The flow into Loch Shin is augmented by some of the headwaters of the River Brora, to the east of Loch Shin. A weir near the Dalnessie Estate diverts water into an aqueduct, which discharges into the upper reaches of the Feith Osdail, a tributary of the River Tirry, which flows into Loch Shin. Another aqueduct captures some of the flow in the upper tributaries of the River Vagastie to the west of Vagastie Bridge on the A836 road, and diverts the water into the Allt an Locha Ghaineamhaich, close to Loch Gaineamhach. This is also a tributary of the River Tirry.

==Fishing==
The Shin is popular with anglers for game fishing, as it contains stocks of salmon and trout. Unlike many rivers in Scotland, where water levels are too low for fishing in the summer months, the Shin can be fished throughout the summer, as water levels are maintained by compensation water released from the hydro-electric dams. In Scotland, all rivers which can be fished for salmon are divided up into beats, which are lengths of river, usually between 2 and 3 mi long, for which the riparian landowner issues a limited number of permits for each day. Scotland does not have a national rod licence scheme, and only a permit from the riparian owner is required to go fishing. The riparian owner for the upper Shin from the Lairg dam almost to the Falls of Shin is the Lairg Estate. This is 3.5 mi long and is divided into two beats, on which four permits per day are issued.
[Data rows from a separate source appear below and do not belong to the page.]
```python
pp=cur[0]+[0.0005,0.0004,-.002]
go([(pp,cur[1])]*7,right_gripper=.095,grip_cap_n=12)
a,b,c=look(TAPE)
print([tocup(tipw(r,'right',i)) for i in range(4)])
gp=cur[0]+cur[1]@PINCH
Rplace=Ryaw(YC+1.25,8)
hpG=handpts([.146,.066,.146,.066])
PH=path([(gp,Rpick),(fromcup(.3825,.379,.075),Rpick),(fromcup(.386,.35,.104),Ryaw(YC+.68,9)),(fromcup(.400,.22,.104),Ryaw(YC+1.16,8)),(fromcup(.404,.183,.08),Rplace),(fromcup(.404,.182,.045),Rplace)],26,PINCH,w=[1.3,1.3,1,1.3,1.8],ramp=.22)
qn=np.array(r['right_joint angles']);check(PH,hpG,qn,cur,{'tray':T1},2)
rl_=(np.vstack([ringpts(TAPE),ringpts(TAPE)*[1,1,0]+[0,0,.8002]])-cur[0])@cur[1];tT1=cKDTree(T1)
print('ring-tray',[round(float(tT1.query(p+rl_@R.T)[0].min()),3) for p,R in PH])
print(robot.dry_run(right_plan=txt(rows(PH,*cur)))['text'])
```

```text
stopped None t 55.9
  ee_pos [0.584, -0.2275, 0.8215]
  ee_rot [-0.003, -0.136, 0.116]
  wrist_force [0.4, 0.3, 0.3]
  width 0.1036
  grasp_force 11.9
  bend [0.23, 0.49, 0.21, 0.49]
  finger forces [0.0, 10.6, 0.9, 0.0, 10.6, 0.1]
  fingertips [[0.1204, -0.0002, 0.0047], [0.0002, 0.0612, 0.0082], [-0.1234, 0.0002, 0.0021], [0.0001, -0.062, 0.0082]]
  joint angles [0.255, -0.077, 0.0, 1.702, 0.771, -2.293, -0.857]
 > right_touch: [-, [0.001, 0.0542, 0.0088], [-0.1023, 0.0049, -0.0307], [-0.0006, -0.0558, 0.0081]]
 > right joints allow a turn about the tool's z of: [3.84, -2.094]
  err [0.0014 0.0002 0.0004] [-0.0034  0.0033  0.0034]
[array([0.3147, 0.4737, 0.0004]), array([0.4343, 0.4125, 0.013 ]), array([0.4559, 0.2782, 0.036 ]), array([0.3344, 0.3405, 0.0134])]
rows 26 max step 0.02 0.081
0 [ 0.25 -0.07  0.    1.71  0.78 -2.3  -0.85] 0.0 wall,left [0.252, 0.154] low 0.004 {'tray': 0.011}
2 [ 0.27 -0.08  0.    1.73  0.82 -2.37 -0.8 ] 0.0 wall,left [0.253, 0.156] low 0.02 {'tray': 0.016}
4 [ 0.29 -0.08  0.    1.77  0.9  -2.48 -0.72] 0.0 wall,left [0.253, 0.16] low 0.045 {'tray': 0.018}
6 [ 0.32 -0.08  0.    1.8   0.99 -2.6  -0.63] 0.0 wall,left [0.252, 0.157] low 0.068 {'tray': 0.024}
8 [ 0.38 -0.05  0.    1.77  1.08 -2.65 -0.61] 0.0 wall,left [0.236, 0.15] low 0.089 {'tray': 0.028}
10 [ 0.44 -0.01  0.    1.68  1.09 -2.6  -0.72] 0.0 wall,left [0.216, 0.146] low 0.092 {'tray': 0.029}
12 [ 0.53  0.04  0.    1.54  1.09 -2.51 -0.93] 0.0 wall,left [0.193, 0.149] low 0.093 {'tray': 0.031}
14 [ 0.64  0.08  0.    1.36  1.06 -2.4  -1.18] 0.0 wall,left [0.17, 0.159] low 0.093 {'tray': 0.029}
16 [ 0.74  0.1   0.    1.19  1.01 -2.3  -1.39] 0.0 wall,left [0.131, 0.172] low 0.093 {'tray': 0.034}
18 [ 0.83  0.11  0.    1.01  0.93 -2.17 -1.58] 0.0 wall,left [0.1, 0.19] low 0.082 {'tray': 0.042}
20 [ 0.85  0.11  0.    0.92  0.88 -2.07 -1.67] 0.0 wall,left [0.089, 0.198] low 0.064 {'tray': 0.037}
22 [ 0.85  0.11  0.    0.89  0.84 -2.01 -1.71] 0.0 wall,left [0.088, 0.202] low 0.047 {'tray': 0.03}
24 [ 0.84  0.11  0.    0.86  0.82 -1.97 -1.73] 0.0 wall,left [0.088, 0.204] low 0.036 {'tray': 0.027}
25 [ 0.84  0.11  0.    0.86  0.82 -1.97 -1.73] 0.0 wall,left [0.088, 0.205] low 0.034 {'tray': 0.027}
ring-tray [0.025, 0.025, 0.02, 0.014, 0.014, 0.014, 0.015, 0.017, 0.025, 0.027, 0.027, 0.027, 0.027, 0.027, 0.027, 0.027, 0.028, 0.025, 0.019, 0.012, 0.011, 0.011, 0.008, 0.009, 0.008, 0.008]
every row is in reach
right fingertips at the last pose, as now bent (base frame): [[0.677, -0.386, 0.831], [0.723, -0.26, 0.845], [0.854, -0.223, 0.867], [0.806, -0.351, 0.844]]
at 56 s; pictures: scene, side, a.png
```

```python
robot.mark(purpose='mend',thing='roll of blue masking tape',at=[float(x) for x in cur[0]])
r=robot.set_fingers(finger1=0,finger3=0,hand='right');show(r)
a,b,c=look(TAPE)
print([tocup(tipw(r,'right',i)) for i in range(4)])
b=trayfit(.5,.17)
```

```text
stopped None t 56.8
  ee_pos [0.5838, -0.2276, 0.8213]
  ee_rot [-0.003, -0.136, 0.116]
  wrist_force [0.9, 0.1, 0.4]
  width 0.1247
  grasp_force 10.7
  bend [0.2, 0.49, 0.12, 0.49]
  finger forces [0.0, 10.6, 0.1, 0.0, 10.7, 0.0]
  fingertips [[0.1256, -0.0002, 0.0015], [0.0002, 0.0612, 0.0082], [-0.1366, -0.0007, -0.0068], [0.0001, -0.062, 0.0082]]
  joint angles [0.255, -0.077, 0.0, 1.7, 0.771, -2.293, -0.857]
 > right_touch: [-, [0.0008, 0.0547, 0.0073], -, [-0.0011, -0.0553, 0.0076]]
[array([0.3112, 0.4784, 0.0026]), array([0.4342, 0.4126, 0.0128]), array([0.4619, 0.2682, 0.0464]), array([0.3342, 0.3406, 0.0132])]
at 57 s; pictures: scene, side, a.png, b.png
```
There are 32 named pools where fishing can take place. The Falls of Shin are some 12 ft high, and fish will not normally ascend them until May when the water becomes warmer. The salmon fishing season consequently does not start until the end of May, and ends at the end of September. Most of the trout caught on the river are caught between April and June.

The Shin descends by 270 ft over the 7 mi from Little Loch Shin dam to its mouth, and most of the drop occurs in the final mile (1.6 km), where the river tumbles over large rocks, making fishing a challenging sport. The lower Shin is managed as a single beat of 1.5 mi.

A long term scientific study has taken place on the Shin to look at the life cycle of the Atlantic salmon. Smolts have been caught and tagged with a passive integrated transponder, to calculate survival rates as they attempt to exit from Loch Shin through the hydro-electric dams. This showed that less than 10 percent of the smolts survived, a proportion that is not sustainable in the long term. In consultation with the Kyle of Sutherland District Fishery Board and the Scottish Environmental Protection Agency, the proprietors of the river have designated it as a catch and release river, where all fish caught should be released again, in order to improve the health of the salmon population. The Fishery Board maintains a hatchery, but salmon are not released to enhance the fishery, as there is growing evidence that this is not effective and may be harmful. Conservation of the stock and enhancements to their habitat are more effective ways of improving the salmon population.

Work has been carried out on the Shin to improve the habitat for freshwater pearl mussels. These are particularly beneficial to the fish populations, because each adult filters up to 50 L of water per day, keeping it clear for the benefit of other species. Since the construction of the hydro-electric dams, the transport of sediment downstream from the dams has changed, resulting in less habitat for the mussels and for spawning salmon. A project to create new habitat at four sites was carried out in October 2022. This involved constructing eleven large wooden structures and the addition of new gravel to the river bed. Once the work was finished, monitoring of the sites was carried out to understand their effectiveness and to identify maintenance requirements.